Zo ’n fel ruiende duiven hebben helemaal niet eens zin om te vliegen. Ze zouden bovendien een wel erg makkelijke prooi zijn voor roofvogels dus is het maar beter ze binnen te houden. Voldoende lucht en zuurstof zonder tocht en als het kan dagelijks een badje moeten volstaan. Eens het ergste achter de rug krijgen zo terug open hok en kunnen de duifjes gewoonweg terug duif zijn.
Houden we ze binnen, houden we ze in volières, laten we ze vliegen, geven we ze gewoonweg open hok? Alles zal wel zijn voor en nadelen hebben. We houden niet echt onze duiven als duiven maar als atleten. Er dient gepresteerd en in functie daarvan worden ze ook verzorgd. Toch pleit ik voor een verzorging zo dicht mogelijk tegen hun natuurlijk leven aanleunend, en dat al zeker buiten het sportseizoen.
Ik had onlangs het geluk samen met Jos Voortman een driedaags bezoek te brengen aan Gust, Mit en Geert van Hove-Uytterhoeven in Putte. We waren er om een film op te nemen over het dagdagelijkse verzorgen van zo ’n topkolonie. Een aangename leerrijke ervaring kan ik dat noemen. Je volgt het reilen en zeilen op de voet en dan zie je net iets meer dan dat je er eventjes langsloopt voor een bezoekje. Eens te meer werd duidelijk dat niets, maar dan ook niets aan het toeval overgelaten wordt. Goede vogels zijn een allereerste vereiste, een perfecte stipte verzorging onontbeerlijk en tellen we daar de “moderne” inbreng bij op van zoon Geert komen we tot de succesformule waarmee die mensen alweer een zoveelste schitterend seizoen achter de rug hebben.

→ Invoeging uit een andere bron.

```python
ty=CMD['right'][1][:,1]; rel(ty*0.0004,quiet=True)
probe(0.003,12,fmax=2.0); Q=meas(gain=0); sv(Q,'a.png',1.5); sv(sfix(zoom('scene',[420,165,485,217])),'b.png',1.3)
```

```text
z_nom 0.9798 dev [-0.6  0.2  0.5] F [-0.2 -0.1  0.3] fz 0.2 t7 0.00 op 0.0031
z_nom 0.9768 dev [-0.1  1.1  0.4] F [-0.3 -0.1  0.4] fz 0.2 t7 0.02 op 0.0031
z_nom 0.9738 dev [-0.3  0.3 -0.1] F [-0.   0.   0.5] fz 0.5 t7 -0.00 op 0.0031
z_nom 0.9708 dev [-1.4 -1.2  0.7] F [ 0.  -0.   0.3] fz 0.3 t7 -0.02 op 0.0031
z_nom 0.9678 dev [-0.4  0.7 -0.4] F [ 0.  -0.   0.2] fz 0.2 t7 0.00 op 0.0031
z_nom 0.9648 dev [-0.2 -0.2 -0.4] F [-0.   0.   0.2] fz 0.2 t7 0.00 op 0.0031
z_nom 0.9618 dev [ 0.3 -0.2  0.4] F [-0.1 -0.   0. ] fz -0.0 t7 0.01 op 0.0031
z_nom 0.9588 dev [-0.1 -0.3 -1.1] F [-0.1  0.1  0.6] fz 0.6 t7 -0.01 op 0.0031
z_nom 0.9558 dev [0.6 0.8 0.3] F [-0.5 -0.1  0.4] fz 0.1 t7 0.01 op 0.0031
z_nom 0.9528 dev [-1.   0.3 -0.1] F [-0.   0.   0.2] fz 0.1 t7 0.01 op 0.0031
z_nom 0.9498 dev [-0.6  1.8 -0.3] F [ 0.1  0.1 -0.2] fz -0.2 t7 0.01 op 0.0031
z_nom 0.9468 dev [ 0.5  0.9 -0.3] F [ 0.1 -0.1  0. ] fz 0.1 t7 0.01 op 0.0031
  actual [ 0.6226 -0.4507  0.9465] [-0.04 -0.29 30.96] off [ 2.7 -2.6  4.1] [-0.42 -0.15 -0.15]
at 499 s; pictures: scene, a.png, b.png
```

Ondanks ruiperiode en geen vluchten meer in het verschiet, toch nog steeds die stipte verzorging. De duiven blijven er binnen tijdens de ruiperiode. Alleen bij goed weer komen ze wel eens los. Meerdere wegen leiden naar Rome…… Bij Paul en Jelle Roziers uit het naburige Berlaar werd eveneens gefilmd. Ook daar die immer stipte verzorging. De bijgelichte duiven in ruime luchtige ietwat donkere volières met maar één doel voor ogen. Die duiven perfect door de rui heen loodsen.
Makkelijk en tegelijkertijd goed? Ik geloof er niet zo zeer in. Niets voor niets en voor niets niets.